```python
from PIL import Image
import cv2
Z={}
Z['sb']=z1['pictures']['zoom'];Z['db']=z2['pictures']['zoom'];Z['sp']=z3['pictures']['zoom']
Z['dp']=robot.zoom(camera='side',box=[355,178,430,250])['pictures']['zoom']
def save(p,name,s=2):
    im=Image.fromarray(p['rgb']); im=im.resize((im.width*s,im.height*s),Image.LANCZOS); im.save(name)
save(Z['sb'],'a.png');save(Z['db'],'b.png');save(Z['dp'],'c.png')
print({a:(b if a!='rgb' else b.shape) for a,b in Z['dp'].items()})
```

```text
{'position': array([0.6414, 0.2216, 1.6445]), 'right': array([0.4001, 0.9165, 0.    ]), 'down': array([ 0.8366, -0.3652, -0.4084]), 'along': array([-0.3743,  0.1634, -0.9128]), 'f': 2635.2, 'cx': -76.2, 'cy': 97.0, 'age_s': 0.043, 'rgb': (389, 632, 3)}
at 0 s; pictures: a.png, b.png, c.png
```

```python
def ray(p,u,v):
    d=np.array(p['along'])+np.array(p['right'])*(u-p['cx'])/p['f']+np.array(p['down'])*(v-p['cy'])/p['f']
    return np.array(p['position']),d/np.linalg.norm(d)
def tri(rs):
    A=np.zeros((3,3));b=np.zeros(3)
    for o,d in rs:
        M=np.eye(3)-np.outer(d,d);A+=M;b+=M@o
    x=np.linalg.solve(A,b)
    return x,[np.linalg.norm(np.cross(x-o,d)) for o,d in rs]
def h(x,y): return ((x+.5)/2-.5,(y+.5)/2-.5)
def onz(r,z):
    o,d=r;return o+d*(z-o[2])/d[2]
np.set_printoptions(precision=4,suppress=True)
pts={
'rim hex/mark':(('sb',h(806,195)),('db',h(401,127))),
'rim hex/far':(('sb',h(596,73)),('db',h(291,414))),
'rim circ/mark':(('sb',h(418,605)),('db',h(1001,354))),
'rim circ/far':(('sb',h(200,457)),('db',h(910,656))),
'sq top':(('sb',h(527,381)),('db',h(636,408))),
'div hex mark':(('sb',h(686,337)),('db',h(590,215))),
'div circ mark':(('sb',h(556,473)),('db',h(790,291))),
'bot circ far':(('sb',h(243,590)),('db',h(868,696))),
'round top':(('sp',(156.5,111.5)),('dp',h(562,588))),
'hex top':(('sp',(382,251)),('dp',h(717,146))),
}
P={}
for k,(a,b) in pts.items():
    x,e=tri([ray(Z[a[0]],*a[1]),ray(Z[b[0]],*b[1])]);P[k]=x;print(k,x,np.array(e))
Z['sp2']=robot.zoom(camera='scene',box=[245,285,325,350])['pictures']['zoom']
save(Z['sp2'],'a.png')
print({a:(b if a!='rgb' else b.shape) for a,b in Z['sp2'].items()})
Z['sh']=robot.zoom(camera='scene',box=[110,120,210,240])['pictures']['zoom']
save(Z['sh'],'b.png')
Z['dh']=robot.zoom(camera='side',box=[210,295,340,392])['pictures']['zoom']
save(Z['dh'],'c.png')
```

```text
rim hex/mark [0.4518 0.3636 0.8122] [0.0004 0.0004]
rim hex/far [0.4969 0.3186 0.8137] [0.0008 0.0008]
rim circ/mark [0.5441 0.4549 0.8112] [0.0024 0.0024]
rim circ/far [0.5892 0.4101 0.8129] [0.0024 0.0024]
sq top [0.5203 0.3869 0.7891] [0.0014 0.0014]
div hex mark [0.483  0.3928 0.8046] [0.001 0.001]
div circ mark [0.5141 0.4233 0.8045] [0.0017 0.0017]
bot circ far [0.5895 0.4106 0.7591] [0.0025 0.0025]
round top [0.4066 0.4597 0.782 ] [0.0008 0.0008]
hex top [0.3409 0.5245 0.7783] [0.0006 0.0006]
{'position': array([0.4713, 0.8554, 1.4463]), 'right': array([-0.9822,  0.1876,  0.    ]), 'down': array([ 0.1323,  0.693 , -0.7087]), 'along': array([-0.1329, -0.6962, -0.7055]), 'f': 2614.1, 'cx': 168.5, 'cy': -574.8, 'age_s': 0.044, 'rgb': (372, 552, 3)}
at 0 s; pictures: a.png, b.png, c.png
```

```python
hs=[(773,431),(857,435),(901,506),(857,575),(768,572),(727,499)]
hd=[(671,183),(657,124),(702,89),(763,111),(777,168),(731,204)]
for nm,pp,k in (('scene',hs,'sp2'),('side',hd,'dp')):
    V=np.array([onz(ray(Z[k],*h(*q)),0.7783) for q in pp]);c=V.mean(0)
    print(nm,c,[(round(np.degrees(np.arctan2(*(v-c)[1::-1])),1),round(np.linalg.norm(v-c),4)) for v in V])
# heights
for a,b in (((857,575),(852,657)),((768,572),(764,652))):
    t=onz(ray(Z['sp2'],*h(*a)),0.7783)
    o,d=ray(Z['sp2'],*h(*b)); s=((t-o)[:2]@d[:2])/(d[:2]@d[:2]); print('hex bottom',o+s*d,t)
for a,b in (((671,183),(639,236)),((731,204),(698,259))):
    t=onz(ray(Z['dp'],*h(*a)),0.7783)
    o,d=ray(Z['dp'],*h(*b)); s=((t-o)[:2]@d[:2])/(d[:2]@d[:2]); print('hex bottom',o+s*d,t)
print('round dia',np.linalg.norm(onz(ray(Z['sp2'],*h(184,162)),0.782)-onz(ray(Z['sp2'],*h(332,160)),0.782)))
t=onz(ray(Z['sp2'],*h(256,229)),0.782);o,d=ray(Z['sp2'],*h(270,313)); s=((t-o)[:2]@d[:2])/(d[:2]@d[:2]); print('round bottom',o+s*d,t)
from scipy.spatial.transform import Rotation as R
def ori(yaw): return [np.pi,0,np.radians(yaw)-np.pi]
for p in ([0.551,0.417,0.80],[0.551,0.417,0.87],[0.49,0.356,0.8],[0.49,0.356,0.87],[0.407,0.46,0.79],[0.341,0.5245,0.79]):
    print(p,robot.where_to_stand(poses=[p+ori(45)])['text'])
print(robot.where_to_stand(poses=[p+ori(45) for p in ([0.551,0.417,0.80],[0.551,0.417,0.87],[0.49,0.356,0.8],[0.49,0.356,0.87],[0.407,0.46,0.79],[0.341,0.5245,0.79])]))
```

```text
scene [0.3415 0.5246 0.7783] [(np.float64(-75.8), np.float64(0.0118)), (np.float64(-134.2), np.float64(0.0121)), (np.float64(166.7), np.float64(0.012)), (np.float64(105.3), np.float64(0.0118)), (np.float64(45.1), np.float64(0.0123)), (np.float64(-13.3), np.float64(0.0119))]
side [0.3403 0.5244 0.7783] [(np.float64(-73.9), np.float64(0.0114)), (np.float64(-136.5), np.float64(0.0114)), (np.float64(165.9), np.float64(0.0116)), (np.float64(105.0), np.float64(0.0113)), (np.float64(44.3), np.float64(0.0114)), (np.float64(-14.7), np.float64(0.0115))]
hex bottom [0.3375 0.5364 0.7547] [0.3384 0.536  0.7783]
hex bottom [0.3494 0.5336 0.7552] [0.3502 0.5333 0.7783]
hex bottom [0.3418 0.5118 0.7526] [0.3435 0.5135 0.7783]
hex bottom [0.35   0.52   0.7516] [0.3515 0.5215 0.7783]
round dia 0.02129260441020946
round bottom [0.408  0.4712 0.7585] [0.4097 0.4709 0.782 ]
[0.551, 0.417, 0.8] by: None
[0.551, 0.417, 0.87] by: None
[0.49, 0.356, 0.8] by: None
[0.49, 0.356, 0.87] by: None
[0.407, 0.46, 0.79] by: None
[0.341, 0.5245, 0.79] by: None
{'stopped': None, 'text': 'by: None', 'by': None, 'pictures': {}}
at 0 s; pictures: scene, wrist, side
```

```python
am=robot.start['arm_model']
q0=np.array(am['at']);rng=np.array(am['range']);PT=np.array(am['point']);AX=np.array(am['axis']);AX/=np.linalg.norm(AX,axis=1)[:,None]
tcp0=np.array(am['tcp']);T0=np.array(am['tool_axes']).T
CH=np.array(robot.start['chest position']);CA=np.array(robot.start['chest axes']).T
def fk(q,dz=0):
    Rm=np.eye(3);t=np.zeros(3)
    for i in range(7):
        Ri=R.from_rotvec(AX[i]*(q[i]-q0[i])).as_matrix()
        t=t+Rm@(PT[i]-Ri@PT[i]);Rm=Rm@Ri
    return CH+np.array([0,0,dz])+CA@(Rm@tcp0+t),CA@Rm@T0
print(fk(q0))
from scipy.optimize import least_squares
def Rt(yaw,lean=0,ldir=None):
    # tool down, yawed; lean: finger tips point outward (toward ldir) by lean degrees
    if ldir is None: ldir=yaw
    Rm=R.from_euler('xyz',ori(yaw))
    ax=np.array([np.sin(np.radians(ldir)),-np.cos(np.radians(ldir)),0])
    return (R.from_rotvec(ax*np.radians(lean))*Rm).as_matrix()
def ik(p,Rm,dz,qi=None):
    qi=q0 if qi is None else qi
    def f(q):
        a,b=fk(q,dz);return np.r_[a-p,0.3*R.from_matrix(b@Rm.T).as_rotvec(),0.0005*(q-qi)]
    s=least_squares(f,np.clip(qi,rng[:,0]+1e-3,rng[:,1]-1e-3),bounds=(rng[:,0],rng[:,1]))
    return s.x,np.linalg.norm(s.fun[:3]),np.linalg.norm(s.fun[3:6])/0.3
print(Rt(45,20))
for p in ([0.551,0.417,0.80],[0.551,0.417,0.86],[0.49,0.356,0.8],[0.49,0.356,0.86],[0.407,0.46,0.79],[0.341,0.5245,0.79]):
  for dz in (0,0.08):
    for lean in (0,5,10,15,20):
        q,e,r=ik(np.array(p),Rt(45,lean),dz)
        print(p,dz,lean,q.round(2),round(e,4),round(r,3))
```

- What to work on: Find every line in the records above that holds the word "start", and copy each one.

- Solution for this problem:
am=robot.start['arm_model']
CH=np.array(robot.start['chest position']);CA=np.array(robot.start['chest axes']).T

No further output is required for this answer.